Distribution and status
Found in the far north-east corner of South Australia growing on alluvial areas, favouring heavy cracking clay soil. Also found in Western Australia and Queensland. Native. Uncommon in South Australia. Common in the other states.
Herbarium region: Lake Eyre
NRM region: South Australian Arid Lands
AVH map: SA distribution map (external link)
Mat forming annual herb to 80 cm wide with creeping or ascending stems to 15 cm high, sometimes red. Leaves obtuse, spathulate or oblong-ovate, to 30 mm long and 8 mm wide. Flower-spikes solitary or 2 or 3 (rarely more), terminal or more often sessile in axils, subglobular becoming elongate to cylindrical, with cream and rose-pink flowers, resembling tiny cotton-wool balls. Flowering between February and August. Fruits are globular head containing numerous long papery and hairy fruits, each containing one seed. Seeds are dark red to dark brown reinform seed to 1 mm long and 0.7 mm wide. Seed embryo type is peripheral.
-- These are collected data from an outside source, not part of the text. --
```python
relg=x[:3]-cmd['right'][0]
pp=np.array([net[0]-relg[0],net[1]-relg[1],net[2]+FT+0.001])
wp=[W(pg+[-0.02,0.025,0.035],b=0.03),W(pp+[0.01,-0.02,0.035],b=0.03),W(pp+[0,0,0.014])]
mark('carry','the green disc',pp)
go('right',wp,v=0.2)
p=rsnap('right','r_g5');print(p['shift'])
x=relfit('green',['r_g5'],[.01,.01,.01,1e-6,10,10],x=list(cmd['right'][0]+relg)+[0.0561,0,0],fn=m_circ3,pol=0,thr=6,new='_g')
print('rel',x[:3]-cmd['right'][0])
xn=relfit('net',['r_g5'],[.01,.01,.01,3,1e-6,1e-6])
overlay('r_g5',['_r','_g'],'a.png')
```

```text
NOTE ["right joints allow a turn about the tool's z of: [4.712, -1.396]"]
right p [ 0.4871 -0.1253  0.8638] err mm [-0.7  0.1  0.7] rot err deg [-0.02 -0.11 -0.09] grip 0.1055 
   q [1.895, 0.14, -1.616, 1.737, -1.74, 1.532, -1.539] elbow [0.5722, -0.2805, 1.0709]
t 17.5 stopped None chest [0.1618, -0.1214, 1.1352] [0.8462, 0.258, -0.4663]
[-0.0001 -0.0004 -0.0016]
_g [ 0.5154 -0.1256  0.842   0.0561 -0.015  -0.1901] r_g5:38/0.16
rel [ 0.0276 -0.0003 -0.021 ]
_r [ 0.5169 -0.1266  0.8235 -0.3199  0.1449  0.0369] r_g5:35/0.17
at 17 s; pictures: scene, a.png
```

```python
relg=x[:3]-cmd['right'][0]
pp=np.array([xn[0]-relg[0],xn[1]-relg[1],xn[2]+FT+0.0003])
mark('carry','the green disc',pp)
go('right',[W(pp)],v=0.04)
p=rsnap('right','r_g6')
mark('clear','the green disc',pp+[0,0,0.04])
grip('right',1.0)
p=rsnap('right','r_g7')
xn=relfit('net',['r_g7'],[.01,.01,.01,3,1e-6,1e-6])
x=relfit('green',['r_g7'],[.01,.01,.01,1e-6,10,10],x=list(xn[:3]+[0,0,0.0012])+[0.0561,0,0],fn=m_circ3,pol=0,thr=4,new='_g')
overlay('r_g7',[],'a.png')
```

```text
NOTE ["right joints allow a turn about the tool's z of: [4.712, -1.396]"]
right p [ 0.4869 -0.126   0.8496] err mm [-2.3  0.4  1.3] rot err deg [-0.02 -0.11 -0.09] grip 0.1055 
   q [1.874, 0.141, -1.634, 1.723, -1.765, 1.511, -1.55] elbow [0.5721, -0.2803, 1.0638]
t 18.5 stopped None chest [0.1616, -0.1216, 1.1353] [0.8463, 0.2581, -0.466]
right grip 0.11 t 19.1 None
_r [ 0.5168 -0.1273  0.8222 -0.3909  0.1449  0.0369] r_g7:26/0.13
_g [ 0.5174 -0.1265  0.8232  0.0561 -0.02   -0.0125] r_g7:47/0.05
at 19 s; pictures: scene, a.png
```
Seed collection and propagation
Collect seeds between April and September. Be very careful when collecting this species as the fruits contain fine hairs that may cause an allergic reaction for some people. Collect the fruit heads when dried to a pale straw colour. Each fruit should come off the head easily when fingers are rubbed up the stem. Collect more fruits than required as not all fruits will have a viable seed. Be very careful when cleaning this species as the fruits contain fine hairs that may cause an allergic reaction for some people. To clean, rub the fruit heads gently to dislodge the seed at the base of each fruit. Use a sieve to separate the unwanted material. Store the seeds with a desiccant such as dried silica beads or dry rice, in an air tight container in a cool and dry place. From one collection, the seed viability was average. at 70%. Seeds are non-dormant, viable seed should germinate readily.